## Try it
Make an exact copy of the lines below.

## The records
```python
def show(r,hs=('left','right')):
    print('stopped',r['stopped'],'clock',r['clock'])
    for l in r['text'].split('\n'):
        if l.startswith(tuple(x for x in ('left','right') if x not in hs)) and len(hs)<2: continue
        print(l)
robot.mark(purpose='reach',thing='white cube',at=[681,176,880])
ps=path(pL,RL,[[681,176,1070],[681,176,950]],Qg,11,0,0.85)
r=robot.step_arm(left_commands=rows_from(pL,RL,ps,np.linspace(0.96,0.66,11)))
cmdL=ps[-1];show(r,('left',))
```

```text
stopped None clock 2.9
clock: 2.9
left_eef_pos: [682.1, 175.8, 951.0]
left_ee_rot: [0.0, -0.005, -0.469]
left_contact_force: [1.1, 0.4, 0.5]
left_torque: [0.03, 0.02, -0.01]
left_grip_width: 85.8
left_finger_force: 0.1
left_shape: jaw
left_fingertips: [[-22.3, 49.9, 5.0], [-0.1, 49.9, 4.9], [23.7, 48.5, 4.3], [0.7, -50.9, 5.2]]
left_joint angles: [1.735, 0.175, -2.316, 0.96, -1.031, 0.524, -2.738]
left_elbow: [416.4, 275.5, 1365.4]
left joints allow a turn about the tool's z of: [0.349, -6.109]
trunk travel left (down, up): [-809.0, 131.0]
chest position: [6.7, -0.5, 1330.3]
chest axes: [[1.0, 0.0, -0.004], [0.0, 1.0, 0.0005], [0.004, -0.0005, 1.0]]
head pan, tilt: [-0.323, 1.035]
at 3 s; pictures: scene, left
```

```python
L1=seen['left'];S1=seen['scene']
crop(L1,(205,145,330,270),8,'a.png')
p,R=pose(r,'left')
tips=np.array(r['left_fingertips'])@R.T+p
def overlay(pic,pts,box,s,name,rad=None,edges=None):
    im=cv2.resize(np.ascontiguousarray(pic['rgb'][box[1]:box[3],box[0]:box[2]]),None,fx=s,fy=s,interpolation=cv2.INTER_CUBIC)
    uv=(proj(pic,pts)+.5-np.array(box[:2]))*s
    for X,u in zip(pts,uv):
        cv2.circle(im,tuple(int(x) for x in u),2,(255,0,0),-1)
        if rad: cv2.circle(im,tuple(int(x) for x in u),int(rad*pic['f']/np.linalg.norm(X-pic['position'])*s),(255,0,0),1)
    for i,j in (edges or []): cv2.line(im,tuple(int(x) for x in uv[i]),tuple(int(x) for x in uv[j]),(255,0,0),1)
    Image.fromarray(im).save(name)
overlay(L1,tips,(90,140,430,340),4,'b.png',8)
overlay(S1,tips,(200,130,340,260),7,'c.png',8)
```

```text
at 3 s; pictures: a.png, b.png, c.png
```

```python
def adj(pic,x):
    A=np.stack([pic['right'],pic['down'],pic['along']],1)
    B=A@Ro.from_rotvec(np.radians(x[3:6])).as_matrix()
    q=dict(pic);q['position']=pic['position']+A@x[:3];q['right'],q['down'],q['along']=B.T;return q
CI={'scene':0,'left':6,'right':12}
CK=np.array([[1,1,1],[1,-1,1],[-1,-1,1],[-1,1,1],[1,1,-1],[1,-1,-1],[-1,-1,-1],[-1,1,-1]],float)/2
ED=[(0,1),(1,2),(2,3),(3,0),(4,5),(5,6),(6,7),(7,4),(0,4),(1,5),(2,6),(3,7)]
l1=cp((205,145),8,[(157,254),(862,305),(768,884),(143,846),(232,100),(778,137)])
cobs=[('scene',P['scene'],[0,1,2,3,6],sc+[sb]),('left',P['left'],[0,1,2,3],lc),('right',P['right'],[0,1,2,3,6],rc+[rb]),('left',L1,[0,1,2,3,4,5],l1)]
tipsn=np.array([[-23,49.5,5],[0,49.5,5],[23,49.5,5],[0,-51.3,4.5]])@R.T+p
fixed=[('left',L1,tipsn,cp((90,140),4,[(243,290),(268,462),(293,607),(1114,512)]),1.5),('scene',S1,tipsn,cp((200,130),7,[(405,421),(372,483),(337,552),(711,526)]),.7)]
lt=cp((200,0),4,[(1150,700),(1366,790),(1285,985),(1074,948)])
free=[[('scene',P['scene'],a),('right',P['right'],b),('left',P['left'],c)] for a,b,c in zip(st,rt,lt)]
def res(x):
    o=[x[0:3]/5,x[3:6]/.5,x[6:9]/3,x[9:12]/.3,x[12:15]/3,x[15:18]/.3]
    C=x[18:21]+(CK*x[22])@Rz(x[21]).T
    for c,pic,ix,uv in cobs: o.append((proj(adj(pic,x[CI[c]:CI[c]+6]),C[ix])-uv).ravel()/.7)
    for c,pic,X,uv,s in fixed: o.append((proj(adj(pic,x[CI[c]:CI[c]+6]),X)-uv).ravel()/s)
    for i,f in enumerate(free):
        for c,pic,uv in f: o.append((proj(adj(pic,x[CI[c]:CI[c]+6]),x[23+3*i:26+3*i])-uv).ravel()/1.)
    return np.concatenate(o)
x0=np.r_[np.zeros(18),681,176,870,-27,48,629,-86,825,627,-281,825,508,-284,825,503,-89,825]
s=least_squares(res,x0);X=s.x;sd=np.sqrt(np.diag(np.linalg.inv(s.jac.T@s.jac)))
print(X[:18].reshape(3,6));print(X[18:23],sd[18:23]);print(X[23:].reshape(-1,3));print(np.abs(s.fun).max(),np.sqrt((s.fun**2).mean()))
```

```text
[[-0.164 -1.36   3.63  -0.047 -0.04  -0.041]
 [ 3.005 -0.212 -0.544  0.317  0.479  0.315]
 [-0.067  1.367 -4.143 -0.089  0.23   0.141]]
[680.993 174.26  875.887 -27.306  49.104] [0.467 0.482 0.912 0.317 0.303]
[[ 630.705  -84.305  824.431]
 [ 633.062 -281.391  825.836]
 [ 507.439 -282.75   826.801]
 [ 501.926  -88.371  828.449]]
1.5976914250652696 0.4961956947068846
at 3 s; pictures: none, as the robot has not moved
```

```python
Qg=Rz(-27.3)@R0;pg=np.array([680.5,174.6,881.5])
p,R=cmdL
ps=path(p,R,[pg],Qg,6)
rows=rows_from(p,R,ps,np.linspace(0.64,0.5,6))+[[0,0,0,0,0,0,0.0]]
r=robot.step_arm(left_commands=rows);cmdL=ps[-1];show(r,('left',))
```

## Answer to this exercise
```python
def show(r,hs=('left','right')):
    print('stopped',r['stopped'],'clock',r['clock'])
    for l in r['text'].split('\n'):
        if l.startswith(tuple(x for x in ('left','right') if x not in hs)) and len(hs)<2: continue
        print(l)
robot.mark(purpose='reach',thing='white cube',at=[681,176,880])
ps=path(pL,RL,[[681,176,1070],[681,176,950]],Qg,11,0,0.85)
r=robot.step_arm(left_commands=rows_from(pL,RL,ps,np.linspace(0.96,0.66,11)))
cmdL=ps[-1];show(r,('left',))
```

```text
stopped None clock 2.9
clock: 2.9
left_eef_pos: [682.1, 175.8, 951.0]
left_ee_rot: [0.0, -0.005, -0.469]
left_contact_force: [1.1, 0.4, 0.5]
left_torque: [0.03, 0.02, -0.01]
left_grip_width: 85.8
left_finger_force: 0.1
left_shape: jaw
left_fingertips: [[-22.3, 49.9, 5.0], [-0.1, 49.9, 4.9], [23.7, 48.5, 4.3], [0.7, -50.9, 5.2]]
left_joint angles: [1.735, 0.175, -2.316, 0.96, -1.031, 0.524, -2.738]
left_elbow: [416.4, 275.5, 1365.4]
left joints allow a turn about the tool's z of: [0.349, -6.109]
trunk travel left (down, up): [-809.0, 131.0]
chest position: [6.7, -0.5, 1330.3]
chest axes: [[1.0, 0.0, -0.004], [0.0, 1.0, 0.0005], [0.004, -0.0005, 1.0]]
head pan, tilt: [-0.323, 1.035]
at 3 s; pictures: scene, left
```

```python
L1=seen['left'];S1=seen['scene']
crop(L1,(205,145,330,270),8,'a.png')
p,R=pose(r,'left')
tips=np.array(r['left_fingertips'])@R.T+p
def overlay(pic,pts,box,s,name,rad=None,edges=None):
    im=cv2.resize(np.ascontiguousarray(pic['rgb'][box[1]:box[3],box[0]:box[2]]),None,fx=s,fy=s,interpolation=cv2.INTER_CUBIC)
    uv=(proj(pic,pts)+.5-np.array(box[:2]))*s
    for X,u in zip(pts,uv):
        cv2.circle(im,tuple(int(x) for x in u),2,(255,0,0),-1)
        if rad: cv2.circle(im,tuple(int(x) for x in u),int(rad*pic['f']/np.linalg.norm(X-pic['position'])*s),(255,0,0),1)
    for i,j in (edges or []): cv2.line(im,tuple(int(x) for x in uv[i]),tuple(int(x) for x in uv[j]),(255,0,0),1)
    Image.fromarray(im).save(name)
overlay(L1,tips,(90,140,430,340),4,'b.png',8)
overlay(S1,tips,(200,130,340,260),7,'c.png',8)
```

```text
at 3 s; pictures: a.png, b.png, c.png
```

```python
def adj(pic,x):
    A=np.stack([pic['right'],pic['down'],pic['along']],1)
    B=A@Ro.from_rotvec(np.radians(x[3:6])).as_matrix()
    q=dict(pic);q['position']=pic['position']+A@x[:3];q['right'],q['down'],q['along']=B.T;return q
CI={'scene':0,'left':6,'right':12}
CK=np.array([[1,1,1],[1,-1,1],[-1,-1,1],[-1,1,1],[1,1,-1],[1,-1,-1],[-1,-1,-1],[-1,1,-1]],float)/2
ED=[(0,1),(1,2),(2,3),(3,0),(4,5),(5,6),(6,7),(7,4),(0,4),(1,5),(2,6),(3,7)]
l1=cp((205,145),8,[(157,254),(862,305),(768,884),(143,846),(232,100),(778,137)])
cobs=[('scene',P['scene'],[0,1,2,3,6],sc+[sb]),('left',P['left'],[0,1,2,3],lc),('right',P['right'],[0,1,2,3,6],rc+[rb]),('left',L1,[0,1,2,3,4,5],l1)]
tipsn=np.array([[-23,49.5,5],[0,49.5,5],[23,49.5,5],[0,-51.3,4.5]])@R.T+p
fixed=[('left',L1,tipsn,cp((90,140),4,[(243,290),(268,462),(293,607),(1114,512)]),1.5),('scene',S1,tipsn,cp((200,130),7,[(405,421),(372,483),(337,552),(711,526)]),.7)]
lt=cp((200,0),4,[(1150,700),(1366,790),(1285,985),(1074,948)])
free=[[('scene',P['scene'],a),('right',P['right'],b),('left',P['left'],c)] for a,b,c in zip(st,rt,lt)]
def res(x):
    o=[x[0:3]/5,x[3:6]/.5,x[6:9]/3,x[9:12]/.3,x[12:15]/3,x[15:18]/.3]
    C=x[18:21]+(CK*x[22])@Rz(x[21]).T
    for c,pic,ix,uv in cobs: o.append((proj(adj(pic,x[CI[c]:CI[c]+6]),C[ix])-uv).ravel()/.7)
    for c,pic,X,uv,s in fixed: o.append((proj(adj(pic,x[CI[c]:CI[c]+6]),X)-uv).ravel()/s)
    for i,f in enumerate(free):
        for c,pic,uv in f: o.append((proj(adj(pic,x[CI[c]:CI[c]+6]),x[23+3*i:26+3*i])-uv).ravel()/1.)
    return np.concatenate(o)
x0=np.r_[np.zeros(18),681,176,870,-27,48,629,-86,825,627,-281,825,508,-284,825,503,-89,825]
s=least_squares(res,x0);X=s.x;sd=np.sqrt(np.diag(np.linalg.inv(s.jac.T@s.jac)))
print(X[:18].reshape(3,6));print(X[18:23],sd[18:23]);print(X[23:].reshape(-1,3));print(np.abs(s.fun).max(),np.sqrt((s.fun**2).mean()))
```

```text
[[-0.164 -1.36   3.63  -0.047 -0.04  -0.041]
 [ 3.005 -0.212 -0.544  0.317  0.479  0.315]
 [-0.067  1.367 -4.143 -0.089  0.23   0.141]]
[680.993 174.26  875.887 -27.306  49.104] [0.467 0.482 0.912 0.317 0.303]
[[ 630.705  -84.305  824.431]
 [ 633.062 -281.391  825.836]
 [ 507.439 -282.75   826.801]
 [ 501.926  -88.371  828.449]]
1.5976914250652696 0.4961956947068846
at 3 s; pictures: none, as the robot has not moved
```

```python
Qg=Rz(-27.3)@R0;pg=np.array([680.5,174.6,881.5])
p,R=cmdL
ps=path(p,R,[pg],Qg,6)
rows=rows_from(p,R,ps,np.linspace(0.64,0.5,6))+[[0,0,0,0,0,0,0.0]]
r=robot.step_arm(left_commands=rows);cmdL=ps[-1];show(r,('left',))
```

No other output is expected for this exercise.